Ladies and gentlemen, would you let ISIS enrich uranium? Would you let ISIS build a heavy water reactor? Would you let ISIS develop intercontinental ballistic missiles? Of course you wouldn't. Then you mustn't let the Islamic state of Iran do those things either, because here's what will happen. Once Iran produces atomic bombs, all the charms and all the smiles will suddenly disappear. They'll just vanish. And it's then that the ayatollahs will show their true face and unleash their aggressive fanaticism on the entire world.
In Netanyahu's conflation project, it's 1938 all over again:
The Nazis believed in a master race. The militant Islamists believe in a master faith. They just disagree about who among them will be the master of the master faith. That's what they truly disagree about."
And by "them," Bibi means Shiite and Sunni, friends or foes, anywhere in the world. And the threat they pose:
It's not militants. It's not Islam. It's militant Islam...Because their ultimate goal is to dominate the world.
And just in case anyone missed the point, the Likud leader repeated, "So when it comes to their ultimate goals, Hamas is ISIS and ISIS is Hamas."
And what they share in common, all militant Islamists share in common: • Boko Haram in Nigeria; • Ash-Shabab in Somalia; • Hezbollah in Lebanon; • An-Nusrah in Syria; • The Mahdi Army in Iraq; • And the Al-Qaeda branches in Yemen, Libya, the Philippines, India and elsewhere.
In January, Prime Minister Netanyahu also tried to appropriate the terror attacks at the offices of Charlie Hebdo and a kosher deli in Paris. But Bibi didn't just opportunistically tell French Jews that "Israel is your home" (as he would again after the violence in Copenhagen). Netanyahu lectured EU leaders frustrated with Israel's settlement expansion that with him they are all in this together:
There was a great deal of significance to what the world saw, the prime minister of Israel marching together with all leaders of the world in one effort against terrorism, or at least a call to unite against terrorism.

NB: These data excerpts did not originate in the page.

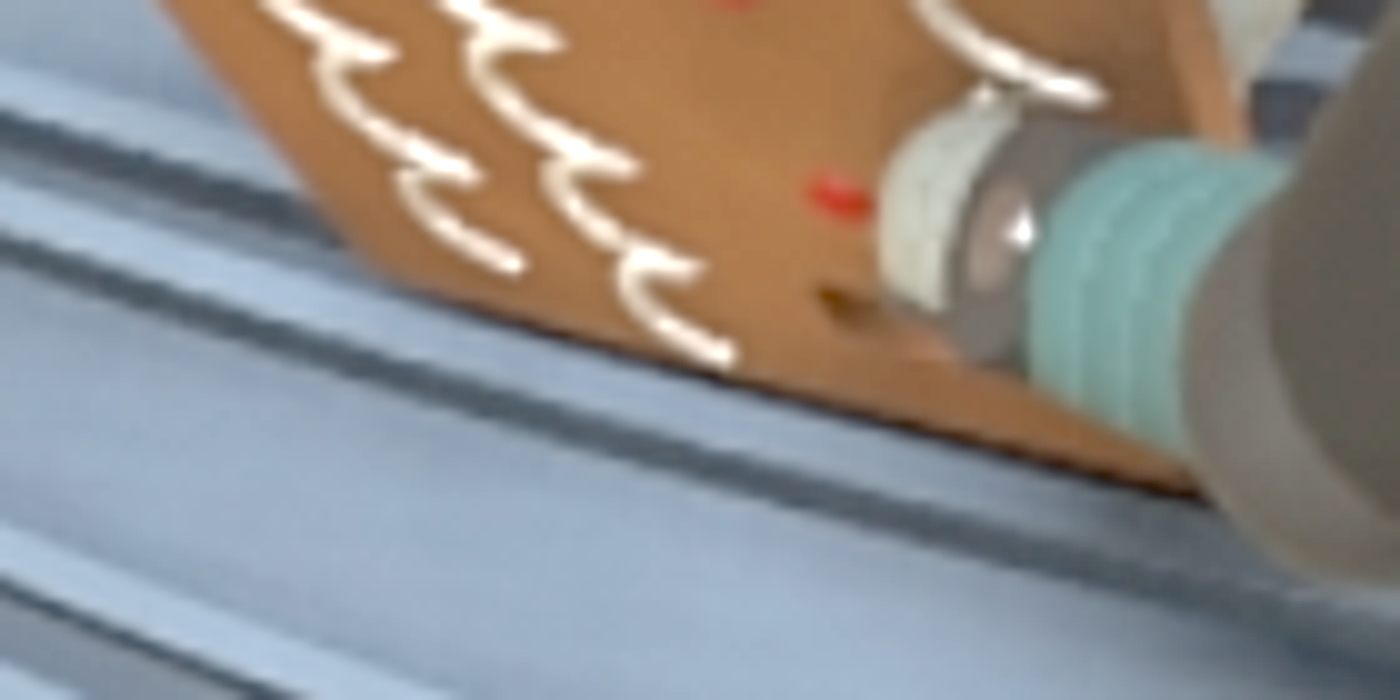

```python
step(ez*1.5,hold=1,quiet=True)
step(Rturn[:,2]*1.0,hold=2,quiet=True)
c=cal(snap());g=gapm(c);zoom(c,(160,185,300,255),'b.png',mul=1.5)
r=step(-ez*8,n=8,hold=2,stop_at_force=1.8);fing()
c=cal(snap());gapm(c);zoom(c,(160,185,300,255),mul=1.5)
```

Who knew that France, Germany, the UK and other European countries confronting large and isolated Muslim populations resulting from post-colonial immigration or guest worker program needed to stand with Benjamin Netanyahu to keep Judea and Samaria inalienable parts of Greater Israel?
Given Israel's growing isolation over its occupation of the West Bank and the fading hopes of Palestinian statehood, you can't blame a brother for trying. Bibi needs his equation (Hamas=ISIS=Iran=Al Qaeda=Hezbollah=Al Shabab, etc.) to be true. But back in Washington, Republicans want it to be true. That way, they can declare that President Obama is "weak" in refusing to confront and wage war on "radical Islam." As Senator John McCain (R-AZ) put it two weeks ago:
"The notion that radical Islam isn't at war with the West is an ugly lie."
Like most of his fellow Republicans, McCain isn't much more specific about whom Americans should fear most or fight hardest against. As Mitt Romney, the man McCain vanquished for the GOP nomination in 2008, put it eight years ago, the short answer is everyone, everywhere:
"But I don't want to buy into the Democratic pitch, that this is all about one person, Osama bin Laden. Because after we get him, there's going to be another and another. This is about Shia and Sunni. This is about Hezbollah and Hamas and al Qaeda and the Muslim Brotherhood. This is the worldwide jihadist effort to try and cause the collapse of all moderate Islamic governments and replace them with a caliphate."
Somewhere, Romney's "close friend" Bibi Netanyahu was smiling. Just like he will be when says pretty much the same thing on Tuesday to the Congressional Republicans who invited him to mislead the American people.